The KERA radio story

Robert Pianta co-wrote Pre-Kindergarten for the Modern Age: A Scalable, Affordable, High-Quality Plan for Texas at the request of Raise Your Hand, Texas, an education non-profit. The dean of the Curry School of Education at the University of Virginia says while Texas offers some pre-k, it lacks  both quantity and quality.

“We’ve given kids access to pre-k,” Pianta said. “But the question is — is there sufficient dosage to actually matter? It’s not dosage to anything. It has to be dosage to something that really is sufficiently, educationally intensive to move the needle for kids that are coming from struggling backgrounds.” 
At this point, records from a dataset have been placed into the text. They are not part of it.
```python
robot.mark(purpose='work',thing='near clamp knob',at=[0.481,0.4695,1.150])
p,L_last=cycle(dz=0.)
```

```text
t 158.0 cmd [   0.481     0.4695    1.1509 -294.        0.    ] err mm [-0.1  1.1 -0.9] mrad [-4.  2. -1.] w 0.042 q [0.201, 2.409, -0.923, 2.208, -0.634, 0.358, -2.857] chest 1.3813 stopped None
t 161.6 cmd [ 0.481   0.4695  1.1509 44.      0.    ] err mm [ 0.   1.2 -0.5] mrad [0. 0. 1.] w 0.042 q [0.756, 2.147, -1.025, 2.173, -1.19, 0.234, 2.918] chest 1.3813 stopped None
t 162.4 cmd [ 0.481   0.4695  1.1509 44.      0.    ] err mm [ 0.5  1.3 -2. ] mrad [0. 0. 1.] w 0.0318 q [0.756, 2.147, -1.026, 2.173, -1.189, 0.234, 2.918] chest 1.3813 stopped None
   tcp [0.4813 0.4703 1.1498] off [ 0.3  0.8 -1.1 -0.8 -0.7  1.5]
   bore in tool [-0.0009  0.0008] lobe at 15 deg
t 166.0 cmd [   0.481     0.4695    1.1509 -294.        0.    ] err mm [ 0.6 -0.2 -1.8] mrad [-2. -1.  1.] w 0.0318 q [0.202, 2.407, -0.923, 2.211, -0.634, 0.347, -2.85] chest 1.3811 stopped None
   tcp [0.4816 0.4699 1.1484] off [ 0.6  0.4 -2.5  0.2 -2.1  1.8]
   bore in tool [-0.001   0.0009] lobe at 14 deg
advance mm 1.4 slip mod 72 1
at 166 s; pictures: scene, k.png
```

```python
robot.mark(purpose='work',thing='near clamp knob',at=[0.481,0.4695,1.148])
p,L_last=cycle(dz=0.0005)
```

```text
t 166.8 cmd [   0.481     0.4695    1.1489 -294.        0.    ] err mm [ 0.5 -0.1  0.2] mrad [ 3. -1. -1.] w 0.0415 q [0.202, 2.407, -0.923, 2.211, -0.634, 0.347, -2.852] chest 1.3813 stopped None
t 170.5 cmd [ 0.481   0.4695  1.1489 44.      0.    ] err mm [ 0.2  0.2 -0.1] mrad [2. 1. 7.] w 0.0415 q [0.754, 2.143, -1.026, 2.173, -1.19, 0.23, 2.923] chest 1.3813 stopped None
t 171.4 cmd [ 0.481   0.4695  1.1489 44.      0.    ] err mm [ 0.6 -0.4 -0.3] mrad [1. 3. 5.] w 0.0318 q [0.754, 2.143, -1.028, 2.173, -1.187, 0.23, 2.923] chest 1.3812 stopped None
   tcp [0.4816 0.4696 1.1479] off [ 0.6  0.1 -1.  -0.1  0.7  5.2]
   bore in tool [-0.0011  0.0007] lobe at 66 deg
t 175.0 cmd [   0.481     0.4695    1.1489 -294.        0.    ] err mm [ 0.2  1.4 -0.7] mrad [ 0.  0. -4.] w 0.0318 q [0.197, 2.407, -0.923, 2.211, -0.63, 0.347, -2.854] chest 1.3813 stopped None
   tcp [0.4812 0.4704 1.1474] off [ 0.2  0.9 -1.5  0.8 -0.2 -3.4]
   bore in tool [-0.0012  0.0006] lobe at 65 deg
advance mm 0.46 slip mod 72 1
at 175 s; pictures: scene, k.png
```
Pianta’s prescription for improved Texas pre-k? A higher dose of standards and dollars in eight different nationally recognized categories, where he says Texas doesn’t measure up. He’d start with better trained teachers in front of 4-year-olds.

“I think about it as strategic opportunism,” Pianta says with a chuckle. “You have to be able to read kids’ reactions on the fly and know where to take them next. That’s what we mean by quality teacher/child interactions. We can measure those actually in ways that are quite standardized.”

John Breitfeller knows about qualified pre-k teachers. He runs the non-profit Educational First Steps, which trains teachers in best practices for early childhood education. Standing in the back of a pre-k class, he says there’s one way to make a real difference in children’s lives.

“You surround them with adults who know what they’re doing,” Breitfeller says. “And so many times we invest in a snappier playground or a better piece of material and we fail to realize the thing they need are the adults who know what they’re doing.”

Pianta’s 19-page report also stresses the value of full-day pre-k. But Texas only pays for half a day. He says that comes with a price.

“On most of the kinds of tests we give, the achievement gap between poor kids and non-poor kids is about 15 points,” Pianta explains. “Most well-run pre-k programs of the sort that have been around and evaluated can help close that gap by half, by the time kids reach third grade.”

Third grade matters. Research shows students not reading well by then are four times less likely to graduate high school by the time they’re 19. Pianta says Texas also has problems with pre-k curriculum standards and student teacher ratios. Both elements, he says, can stimulate creativity if done well. At Little Rascal’s pre-k in West Dallas, school seems to be fun.

“Sometimes those opportunities happen in a play situation, sometimes they happen outside at recess, sometimes around a set of blocks and Legos,” Pianta says. “And sometimes they happen in somewhat structured activities that are book reading or literary-focused or math-focused.”

When it comes to Texas, Pianta says that’s not all the state could do to improve its pre-k. He says the state should use data to measure and drive pre-k instruction, but it doesn’t now.

Finally, he says the state could use a dose of political leadership. It cut pre-k funding more than three years ago, and he says it hasn’t focused on quality or increased funding in recent years.